No. Why do you want concurrency? Aren't associative arrays hashmaps? My only experience with hashing techniques (other than as an end user of classes/functions/features using them) was implementing git binary patches in Python for use in one of my GUIs.

I agree. UIs are asynchronous by nature, not concurrent. If we agree on this premise, basic associative arrays can be used, and all access to them can be guarded by a simple mutex.


See my DConf talk in a few days (I was #3 on Day 2). It has a pattern for concurrent data mutation at the end that might be more useful than a global lock, which has some pretty disturbing implications for high-performance rendering code.

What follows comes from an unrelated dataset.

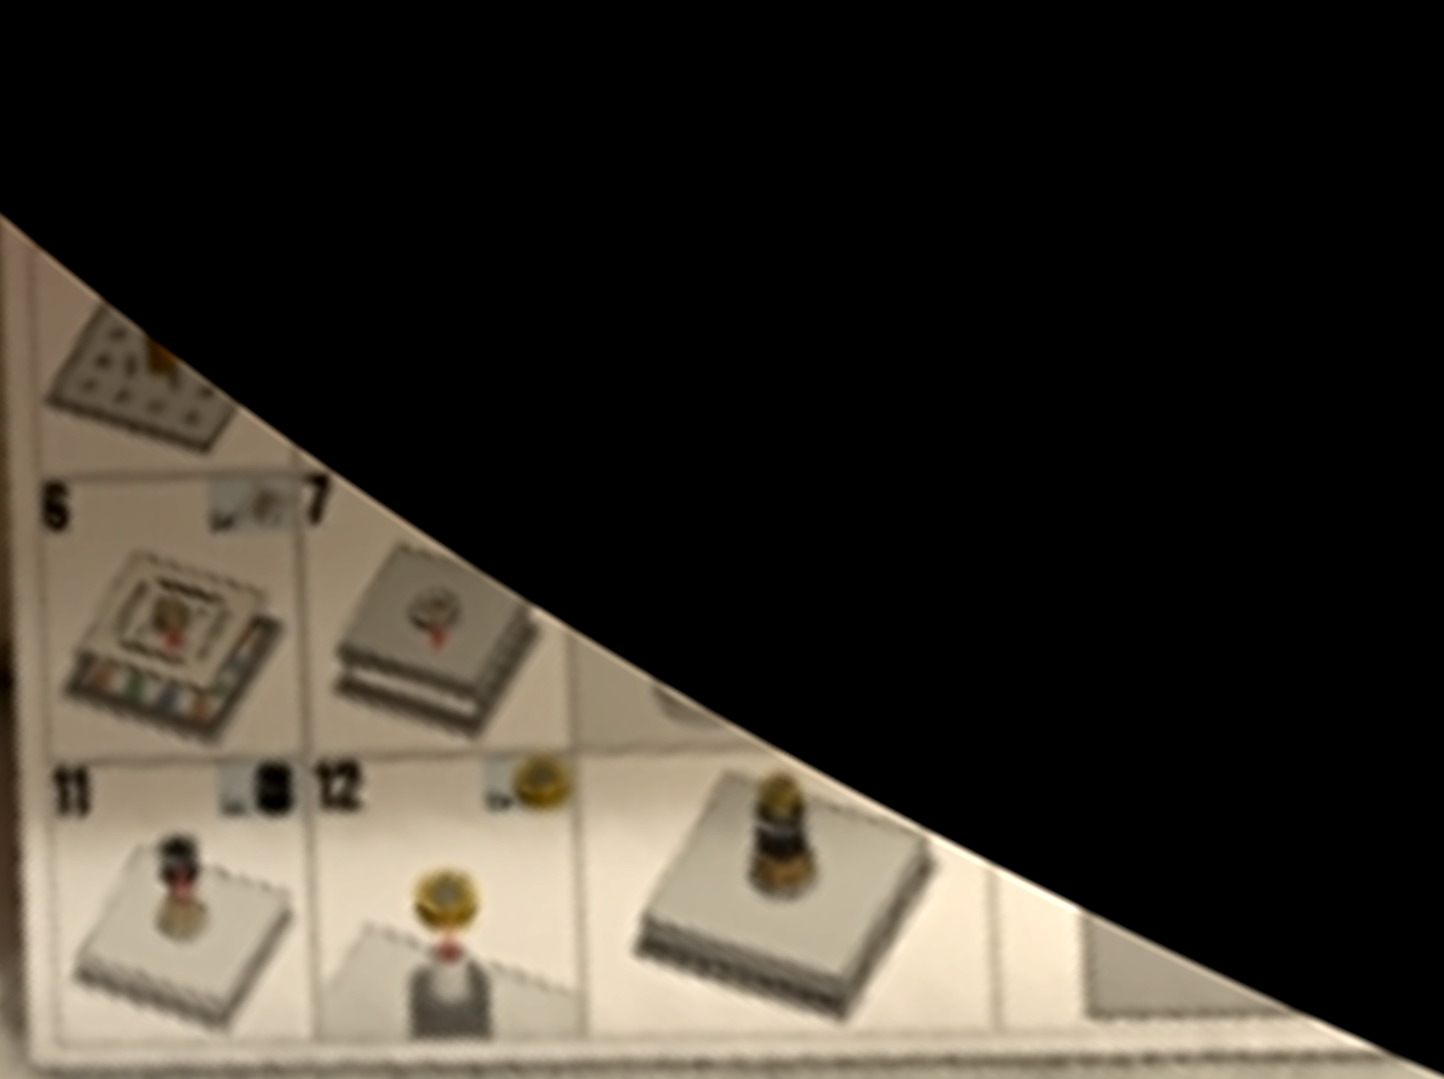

I'm completely willing to head up the initial development. I probably won't get anything done, and any initial work will be Linux-specific (I honestly don't care about Mac OS X or Windows). If anything does get done, I'll definitely come back here to get help on the design. I'm willing to do some leg-work, but I'm not experienced in any way, shape or form with GUI development (most of my work is server-type stuff in Go or front-end stuff in JS/HTML5/CSS3).


As far as rendering goes I was think about designing something pluggable, so it would have to follow a defined interface. It might be good to at least sketch out what that interface needs. It should be as simple as possible, basically just the primitives and anything needed to accurately render the visual tree.

If we're generally in agreement that a UI toolkit is a good direction, I'd love to waste the next few months of my life doing something that likely won't go anywhere. I personally think it's much more exciting to make something in native D instead of trying to work around the lack of concern other C++ toolkits like Qt have for cross-language portability.

I can't tell if this is snark or not so I'll assume it isn't. :-) I don't know how likely cross-language portability is to be achieved by any UI toolkit, way to many things that need more advanced language features. If we use D we'd probably end-up using a non-portable set of language features anyways...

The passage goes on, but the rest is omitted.